И если он и не разделял наших эстетических интересов, смеялся над ними и ничего не имел в мыслях, кроме своей юриспруденции, отечества и скорейшего выздоровления, то мы тем охотнее признавали, что можно осмеивать поэзию и не обязательно в ней разбираться, коль скоро она воплощена в тебе самом, – а для нас этот прекрасный, добрый, благородный человек и вправду был воплощенной поэзией, осуществлением наших грез. И вот однажды, после одного из этих посещений, Оттилия, спускаясь вниз, заключила меня в свои объятия, а я, в ответ на это признание, горячо ее поцеловала – объяснение, при средневековом устройстве лестницы, едва не стоившее нам жизни.
То были дни, полные растроганности и высоких порывов. Они насыщали прекрасным содержанием нашу девичью жизнь, – ибо радостно было видеть, как молодой герой, сохранение которого для родины стало нашей заслугой, после нескольких дней тревоги, от раза к разу быстрее продвигался навстречу выздоровлению. И мы, точно сестры, поверяли друг другу эту радость, как, впрочем, и другие чувства, посвященные нашему прекрасному питомцу. Ваша чуткость подскажет вам, что к милосердию и патриотизму в сердцах обеих девушек примешивалось нечто более нежное, невыговариваемое. Но мои чувства и здесь только сопровождали чувства обольстительной Оттилии, так сказать, уступая им дорогу. Иначе и быть не могло. Мне, дурнушке, доставалась лишь скромная доля Фердинандовой благодарности. При его духовной обделенности, впрочем, только красившей его, и вытекающем отсюда полном безразличии к качествам, которые я могла бы выставить взамен внешнего блеска, я мудро поступила, с самого начала распростившись с надеждами и благоразумно избрав в этом романе роль поверенной. Моя природа тому не противилась, а от ревности меня спасала не только любовь к подруге и нежная гордость ее прелестями, не только то, что Фердинанд всегда ровно обходился с нами, и я с простительным человеческому сердцу удовлетворением видела, что он никогда не изменял дружелюбно-вольному тону и в отношении моей любимицы, – нет, меня ободряло и нечто третье, а именно надежда, что это новое, нечаянное приключение отвлечет Оттилию от близости с Августом фон Гете, от этого мрачного, чреватого несчастьями союза. Поэтому я не скрыла своей радости, когда она призналась у меня на груди, что в ее чувствах к Фердинанду есть нечто совершенно иное, дотоле неведомое ее сердцу, и что жизнь научила ее различать между участливой дружбой и истинной любовью. Моя радость умерялась лишь тем, что Гейнке был не дворянином, а всего-навсего сыном силезского меховщика, а следовательно, малоподходящей партией для Оттилии фон Погвиш. Впрочем, только ли это сознание вынуждало его не изменять своему дружелюбному тону в общении с ней, это уже другой вопрос…

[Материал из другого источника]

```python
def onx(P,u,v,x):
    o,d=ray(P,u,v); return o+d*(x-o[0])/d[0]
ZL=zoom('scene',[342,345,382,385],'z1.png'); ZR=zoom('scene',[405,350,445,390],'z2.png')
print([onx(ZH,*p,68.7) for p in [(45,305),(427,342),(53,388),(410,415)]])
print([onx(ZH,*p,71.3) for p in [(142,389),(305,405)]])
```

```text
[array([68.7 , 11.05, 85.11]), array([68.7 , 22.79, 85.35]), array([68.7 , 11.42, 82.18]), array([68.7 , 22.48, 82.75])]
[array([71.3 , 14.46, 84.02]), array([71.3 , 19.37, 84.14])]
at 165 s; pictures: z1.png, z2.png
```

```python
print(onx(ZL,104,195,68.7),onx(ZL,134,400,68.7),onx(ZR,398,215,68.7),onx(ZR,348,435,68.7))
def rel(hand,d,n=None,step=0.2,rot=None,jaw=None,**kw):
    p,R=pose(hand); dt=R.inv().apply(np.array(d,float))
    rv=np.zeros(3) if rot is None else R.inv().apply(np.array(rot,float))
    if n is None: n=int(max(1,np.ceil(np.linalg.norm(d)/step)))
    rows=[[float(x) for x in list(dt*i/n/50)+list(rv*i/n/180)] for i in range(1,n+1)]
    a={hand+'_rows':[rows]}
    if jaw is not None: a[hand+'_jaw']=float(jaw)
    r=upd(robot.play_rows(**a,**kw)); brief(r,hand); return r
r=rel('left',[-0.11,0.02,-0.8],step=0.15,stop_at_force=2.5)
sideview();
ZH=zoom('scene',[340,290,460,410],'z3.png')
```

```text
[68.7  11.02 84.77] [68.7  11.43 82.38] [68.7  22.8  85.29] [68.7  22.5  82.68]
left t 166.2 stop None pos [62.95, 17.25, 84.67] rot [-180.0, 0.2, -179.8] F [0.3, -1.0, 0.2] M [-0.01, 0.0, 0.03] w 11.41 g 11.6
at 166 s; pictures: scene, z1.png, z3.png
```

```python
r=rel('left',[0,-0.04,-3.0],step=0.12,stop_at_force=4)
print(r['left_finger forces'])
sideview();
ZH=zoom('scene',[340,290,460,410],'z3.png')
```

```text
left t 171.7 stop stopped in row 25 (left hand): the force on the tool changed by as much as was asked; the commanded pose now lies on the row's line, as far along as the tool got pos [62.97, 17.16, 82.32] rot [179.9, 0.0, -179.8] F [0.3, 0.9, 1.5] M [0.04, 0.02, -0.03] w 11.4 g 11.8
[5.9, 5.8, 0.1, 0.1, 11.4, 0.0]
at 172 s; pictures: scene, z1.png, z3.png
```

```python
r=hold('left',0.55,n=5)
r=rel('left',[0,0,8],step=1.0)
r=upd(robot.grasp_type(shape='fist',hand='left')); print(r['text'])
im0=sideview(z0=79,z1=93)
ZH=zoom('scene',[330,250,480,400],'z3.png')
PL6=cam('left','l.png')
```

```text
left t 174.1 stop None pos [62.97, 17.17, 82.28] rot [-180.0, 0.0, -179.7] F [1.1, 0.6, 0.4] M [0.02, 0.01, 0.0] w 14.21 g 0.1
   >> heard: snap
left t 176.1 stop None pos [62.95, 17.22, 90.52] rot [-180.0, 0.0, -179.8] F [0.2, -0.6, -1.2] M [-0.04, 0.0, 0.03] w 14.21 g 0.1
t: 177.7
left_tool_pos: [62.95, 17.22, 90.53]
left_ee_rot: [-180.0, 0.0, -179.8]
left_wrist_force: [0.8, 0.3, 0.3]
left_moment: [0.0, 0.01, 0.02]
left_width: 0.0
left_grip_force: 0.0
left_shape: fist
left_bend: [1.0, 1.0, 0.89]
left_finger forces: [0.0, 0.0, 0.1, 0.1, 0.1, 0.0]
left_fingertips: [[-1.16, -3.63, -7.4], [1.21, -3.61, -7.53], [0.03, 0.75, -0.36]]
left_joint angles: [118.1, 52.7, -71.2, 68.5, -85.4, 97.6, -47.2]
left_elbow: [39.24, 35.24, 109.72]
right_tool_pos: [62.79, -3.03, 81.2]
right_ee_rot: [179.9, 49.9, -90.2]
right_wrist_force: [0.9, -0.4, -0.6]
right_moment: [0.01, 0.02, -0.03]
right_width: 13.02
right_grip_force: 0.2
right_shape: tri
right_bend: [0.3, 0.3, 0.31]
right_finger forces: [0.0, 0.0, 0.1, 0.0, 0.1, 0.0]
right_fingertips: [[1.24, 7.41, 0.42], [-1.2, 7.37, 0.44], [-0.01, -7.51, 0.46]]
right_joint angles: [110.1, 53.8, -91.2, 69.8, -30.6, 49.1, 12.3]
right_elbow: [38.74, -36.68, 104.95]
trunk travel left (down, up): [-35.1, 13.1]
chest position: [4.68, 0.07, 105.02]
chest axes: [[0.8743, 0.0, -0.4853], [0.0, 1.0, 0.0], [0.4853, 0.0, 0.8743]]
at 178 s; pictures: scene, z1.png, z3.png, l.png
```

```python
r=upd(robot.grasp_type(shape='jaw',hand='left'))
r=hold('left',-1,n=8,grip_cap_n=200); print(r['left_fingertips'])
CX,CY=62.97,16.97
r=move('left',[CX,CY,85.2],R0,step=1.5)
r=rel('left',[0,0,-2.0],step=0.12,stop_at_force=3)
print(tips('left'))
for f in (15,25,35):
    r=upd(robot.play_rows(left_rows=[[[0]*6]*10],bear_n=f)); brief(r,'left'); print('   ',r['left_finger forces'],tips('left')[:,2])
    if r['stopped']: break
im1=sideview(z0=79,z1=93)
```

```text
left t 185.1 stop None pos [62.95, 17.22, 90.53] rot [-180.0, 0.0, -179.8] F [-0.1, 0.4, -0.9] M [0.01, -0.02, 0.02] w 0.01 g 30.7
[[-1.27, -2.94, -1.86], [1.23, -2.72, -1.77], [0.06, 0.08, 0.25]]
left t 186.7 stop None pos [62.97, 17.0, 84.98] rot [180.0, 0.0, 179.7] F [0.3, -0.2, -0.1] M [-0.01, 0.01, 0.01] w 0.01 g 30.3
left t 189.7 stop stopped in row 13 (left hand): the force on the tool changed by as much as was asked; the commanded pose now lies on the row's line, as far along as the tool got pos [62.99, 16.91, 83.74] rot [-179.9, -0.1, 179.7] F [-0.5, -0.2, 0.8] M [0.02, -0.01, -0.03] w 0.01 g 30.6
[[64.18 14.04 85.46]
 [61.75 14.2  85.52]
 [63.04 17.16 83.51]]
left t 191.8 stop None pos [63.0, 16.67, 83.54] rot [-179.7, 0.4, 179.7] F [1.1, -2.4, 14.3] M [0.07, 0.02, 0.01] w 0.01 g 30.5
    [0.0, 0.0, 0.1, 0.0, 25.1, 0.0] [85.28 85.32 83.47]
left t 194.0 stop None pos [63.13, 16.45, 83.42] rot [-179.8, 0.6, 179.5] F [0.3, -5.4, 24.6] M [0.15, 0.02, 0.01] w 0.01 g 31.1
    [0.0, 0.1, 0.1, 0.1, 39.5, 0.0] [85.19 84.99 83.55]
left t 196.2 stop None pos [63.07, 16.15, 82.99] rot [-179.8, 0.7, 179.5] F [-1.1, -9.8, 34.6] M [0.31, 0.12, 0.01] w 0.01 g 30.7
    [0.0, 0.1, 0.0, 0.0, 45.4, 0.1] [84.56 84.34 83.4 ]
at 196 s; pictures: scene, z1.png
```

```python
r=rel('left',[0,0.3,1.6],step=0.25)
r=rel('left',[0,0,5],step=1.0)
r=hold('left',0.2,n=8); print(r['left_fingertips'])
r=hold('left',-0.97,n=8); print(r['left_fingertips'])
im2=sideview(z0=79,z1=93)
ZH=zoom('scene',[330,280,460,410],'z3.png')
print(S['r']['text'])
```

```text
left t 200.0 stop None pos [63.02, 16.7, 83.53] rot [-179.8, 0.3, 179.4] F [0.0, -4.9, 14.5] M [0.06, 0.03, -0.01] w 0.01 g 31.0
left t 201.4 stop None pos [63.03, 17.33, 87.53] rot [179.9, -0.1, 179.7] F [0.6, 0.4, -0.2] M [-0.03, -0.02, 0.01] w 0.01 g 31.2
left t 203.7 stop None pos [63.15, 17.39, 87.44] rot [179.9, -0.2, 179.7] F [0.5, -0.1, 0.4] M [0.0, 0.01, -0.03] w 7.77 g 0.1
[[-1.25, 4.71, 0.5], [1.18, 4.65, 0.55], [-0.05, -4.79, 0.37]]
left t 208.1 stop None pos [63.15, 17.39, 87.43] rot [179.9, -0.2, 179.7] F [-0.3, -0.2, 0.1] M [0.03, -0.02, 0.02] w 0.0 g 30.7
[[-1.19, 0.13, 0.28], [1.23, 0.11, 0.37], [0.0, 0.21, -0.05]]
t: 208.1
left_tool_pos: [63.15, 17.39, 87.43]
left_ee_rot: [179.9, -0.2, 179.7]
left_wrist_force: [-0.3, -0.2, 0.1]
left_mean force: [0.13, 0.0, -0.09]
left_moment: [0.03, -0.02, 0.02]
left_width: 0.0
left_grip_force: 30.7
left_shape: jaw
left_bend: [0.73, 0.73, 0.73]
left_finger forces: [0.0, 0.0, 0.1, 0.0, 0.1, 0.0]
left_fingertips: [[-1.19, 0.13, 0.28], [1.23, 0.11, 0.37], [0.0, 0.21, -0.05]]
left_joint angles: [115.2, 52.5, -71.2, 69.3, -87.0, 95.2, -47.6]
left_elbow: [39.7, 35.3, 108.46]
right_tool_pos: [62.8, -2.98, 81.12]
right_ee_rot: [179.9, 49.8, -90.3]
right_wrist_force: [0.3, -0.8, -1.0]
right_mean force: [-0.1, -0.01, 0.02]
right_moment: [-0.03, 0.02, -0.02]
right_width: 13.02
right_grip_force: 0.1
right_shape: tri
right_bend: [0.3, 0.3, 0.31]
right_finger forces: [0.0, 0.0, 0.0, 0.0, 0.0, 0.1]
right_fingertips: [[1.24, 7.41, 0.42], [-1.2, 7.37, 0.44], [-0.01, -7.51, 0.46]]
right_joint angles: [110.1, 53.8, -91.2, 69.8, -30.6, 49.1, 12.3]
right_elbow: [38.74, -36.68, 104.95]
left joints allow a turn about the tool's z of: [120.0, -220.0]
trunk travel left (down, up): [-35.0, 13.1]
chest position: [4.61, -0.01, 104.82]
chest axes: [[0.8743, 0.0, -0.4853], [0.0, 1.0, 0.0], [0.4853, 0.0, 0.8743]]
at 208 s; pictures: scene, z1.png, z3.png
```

Ко времени выздоровления Фердинанда светский сезон пришел к концу, и хотя Комедия еще не закрыла своих дверей, но приемы во дворце кончились, рауты и балы, героями которых в последнее время были французские офицеры, стали устраиваться лишь от случая к случаю. Встречи с Августом, прогулки и свидания в парке, правда, не вовсе прекратились, но стали редки, так как с отъездом отца круг его обязанностей значительно расширился. Тайна Фердинанда заботливо охранялась, и никто, кроме нескольких посвященных, не подозревал о существовании нашего найденыша в его голубятне. Однако Оттилия все же ощутила потребность рассказать об этом камер-асессору – прежде всего по долгу дружбы и взаимного доверия, но отчасти из любопытства – так мне по крайней мере казалось, – из желания посмотреть, как он воспримет весть о нашем приключении и что отразится на его лице. Он отнесся к ее сообщению равнодушно, даже насмешливо, особенно после того, как, стороной заведя разговор о семействе Гейнке, узнал о его мещанском происхождении. Это доказывало его весьма малую любознательность, вернее, желание остаться в стороне от всей истории, а потому речь о ней заходила лишь редко и случайно, и Август пребывал в добровольном неведении или полуосведомленности относительно выздоровления нашего героя и его дальнейшего краткого пребывания в Веймаре и скорого исчезновения.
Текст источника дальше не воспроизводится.